Transforme les comptes rendus d'hospitalisation (CRH) et fiches Trackare en dossiers structures, codes et valorises.
## Architecture
```
input/ PDFs bruts (CRH, Trackare, anapath, bacterio)
|
v
[Extraction] pdfplumber / OCR / DOCX / images
|
v
[Anonymisation] CamemBERT NER + regex (PHI -> pseudonymes)
|
v
[Codage CIM-10] LLM local (Ollama) + RAG FAISS + regles ATIH
| diagnostic_extraction -> validation_pipeline
v
[Arbitrage DP] dp_selector (LLM) -> dp_finalizer (deterministe)
| Trackare vs CRH-only, traçabilite audit
v
[Qualite] veto_engine (contestabilite) + decision_engine
| completude (checklist documents) + severity (CMA)
v
[CPAM] cpam_parser + cpam_response (contre-argumentation LLM)
| guardian deterministe + validation adversariale
v
output/ JSON structures, rapports, export RUM
|
v
[Viewer Flask] Dashboard, detail dossier, synthese DIM, CPAM, validation
```
## Modules principaux
| Module | Role |
|--------|------|
| `src/extraction/` | Parsers PDF, DOCX, images, OCR, classification documents |
| `src/anonymization/` | Anonymisation NER + regex, registre d'entites |
| `src/medical/` | CIM-10, CCAM, biologie, RAG FAISS, LLM Ollama, fusion multi-documents |
| `src/quality/` | Moteur de vetos deterministe, decisions, completude, routage regles |
| `src/control/` | Controles CPAM, contre-argumentation, validation adversariale |
| `src/viewer/` | Application Flask (dashboard, detail, DIM, admin, regles) |
| `config/` | 12 fichiers YAML de regles editables via l'interface web |
## Moteur de regles
Le pipeline utilise un **moteur de regles 100% deterministe** (pas de LLM) pour :
- **Vetos** : bloquer les codes sans preuve, negatifs, doublons, contradictions bio
- **Decisions** : downgrade, ecartement, promotion DP
- **Conflits** : exclusions mutuelles CIM-10, incompatibilites
- **Bio** : contradiction labo vs diagnostic code
- **Completude** : checklist documents manquants
Toutes les regles sont dans `config/*.yaml` et editables via `/admin/rules`.
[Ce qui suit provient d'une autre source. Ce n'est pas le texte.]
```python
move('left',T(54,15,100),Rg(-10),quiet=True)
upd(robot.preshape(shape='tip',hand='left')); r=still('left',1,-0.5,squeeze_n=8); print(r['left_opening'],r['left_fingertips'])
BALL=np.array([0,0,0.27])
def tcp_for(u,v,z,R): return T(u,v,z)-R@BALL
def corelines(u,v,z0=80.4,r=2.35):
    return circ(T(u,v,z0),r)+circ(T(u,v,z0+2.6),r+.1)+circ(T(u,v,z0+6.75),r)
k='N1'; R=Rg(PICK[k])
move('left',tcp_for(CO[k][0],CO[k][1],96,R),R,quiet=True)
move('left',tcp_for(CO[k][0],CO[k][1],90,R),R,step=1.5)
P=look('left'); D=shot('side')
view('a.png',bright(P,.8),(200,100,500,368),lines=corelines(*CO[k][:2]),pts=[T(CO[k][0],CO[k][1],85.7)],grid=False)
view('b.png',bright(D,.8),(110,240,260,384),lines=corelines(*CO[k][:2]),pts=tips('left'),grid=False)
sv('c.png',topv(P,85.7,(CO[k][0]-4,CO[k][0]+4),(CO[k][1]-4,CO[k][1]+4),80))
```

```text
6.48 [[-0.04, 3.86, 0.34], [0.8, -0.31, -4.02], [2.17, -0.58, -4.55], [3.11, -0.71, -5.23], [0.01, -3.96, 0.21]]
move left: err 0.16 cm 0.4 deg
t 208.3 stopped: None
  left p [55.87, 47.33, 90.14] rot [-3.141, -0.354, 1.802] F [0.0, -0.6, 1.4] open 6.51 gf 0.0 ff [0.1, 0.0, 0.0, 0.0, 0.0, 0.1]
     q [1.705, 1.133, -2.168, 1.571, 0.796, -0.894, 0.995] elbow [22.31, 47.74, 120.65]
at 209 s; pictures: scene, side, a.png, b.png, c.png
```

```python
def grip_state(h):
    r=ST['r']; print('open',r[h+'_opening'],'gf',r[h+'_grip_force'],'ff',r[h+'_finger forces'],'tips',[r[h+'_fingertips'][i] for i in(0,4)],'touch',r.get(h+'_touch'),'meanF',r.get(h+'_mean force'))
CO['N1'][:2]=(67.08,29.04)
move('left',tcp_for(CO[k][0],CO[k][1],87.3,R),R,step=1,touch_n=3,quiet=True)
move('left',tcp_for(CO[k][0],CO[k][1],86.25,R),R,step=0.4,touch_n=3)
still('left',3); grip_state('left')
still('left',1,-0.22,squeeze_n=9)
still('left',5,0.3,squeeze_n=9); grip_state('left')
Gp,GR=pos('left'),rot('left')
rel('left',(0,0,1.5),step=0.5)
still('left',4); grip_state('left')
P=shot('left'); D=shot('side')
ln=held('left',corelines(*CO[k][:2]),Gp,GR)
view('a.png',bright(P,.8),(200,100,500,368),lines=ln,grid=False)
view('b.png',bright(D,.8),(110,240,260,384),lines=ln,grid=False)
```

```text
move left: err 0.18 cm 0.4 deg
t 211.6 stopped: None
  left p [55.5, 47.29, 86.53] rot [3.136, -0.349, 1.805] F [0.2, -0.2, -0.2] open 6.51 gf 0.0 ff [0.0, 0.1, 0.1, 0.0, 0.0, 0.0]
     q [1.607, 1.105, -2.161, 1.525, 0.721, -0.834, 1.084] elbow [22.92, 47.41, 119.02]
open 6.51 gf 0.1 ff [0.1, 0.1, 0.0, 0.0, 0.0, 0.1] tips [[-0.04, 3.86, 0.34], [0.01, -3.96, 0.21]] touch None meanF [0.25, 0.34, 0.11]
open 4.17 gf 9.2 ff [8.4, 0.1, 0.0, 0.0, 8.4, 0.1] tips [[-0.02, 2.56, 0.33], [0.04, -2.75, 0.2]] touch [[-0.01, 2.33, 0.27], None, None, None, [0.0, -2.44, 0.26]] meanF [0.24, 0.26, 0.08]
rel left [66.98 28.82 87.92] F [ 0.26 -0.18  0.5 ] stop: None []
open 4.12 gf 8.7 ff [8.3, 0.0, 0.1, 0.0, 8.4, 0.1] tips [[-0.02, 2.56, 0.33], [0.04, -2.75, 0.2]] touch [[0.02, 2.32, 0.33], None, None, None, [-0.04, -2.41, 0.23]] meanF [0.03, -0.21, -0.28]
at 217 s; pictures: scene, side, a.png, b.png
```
## RAG (Retrieval-Augmented Generation)
Index FAISS avec ~23 000 vecteurs issus de :
- CIM-10 FR 2026, Guide Methodologique MCO 2026, CCAM V4
- 30 referentiels supplementaires (COCOA 2025, fascicules ATIH, etc.)
- Embeddings : `sentence-camembert-large` (francais medical)
Separation en 3 index : `ref` (referentiels), `proc` (procedures), `bio` (biologie).
## Installation
```bash
# Prerequis : Python 3.11+, Ollama avec gemma3:27b
git clone <repo> && cd t2a_v2
python -m venv .venv && source .venv/bin/activate
pip install -e ".[dev]"
# Variables d'environnement (.env)
OLLAMA_URL=http://localhost:11434
T2A_MODEL_CODING=gemma3:27b
T2A_MODEL_CPAM=mistral-small3.2:24b
# ANTHROPIC_API_KEY=sk-... (optionnel, fallback cloud)
```
## Utilisation
```bash
# Pipeline CLI : traiter des PDFs
python -m src.main input/dossier/
# Reconstruire l'index RAG
python -m src.main --rebuild-index
# Viewer web (developpement)
python -m src.viewer
# Viewer web (production)
gunicorn -c gunicorn.conf.py 'src.viewer:create_app()'
```
## Tests
```bash
pytest # 239+ tests, ~10s
pytest -k test_viewer # Tests viewer uniquement
pytest -k test_cpam # Tests CPAM
```
## Structure des donnees
Chaque dossier produit un JSON structure (`DossierMedical` Pydantic) contenant :
- `diagnostic_principal` : code CIM-10, confiance, justification, source
- `diagnostics_associes` : DAS avec decisions (KEEP/DOWNGRADE/REMOVE/RULED_OUT)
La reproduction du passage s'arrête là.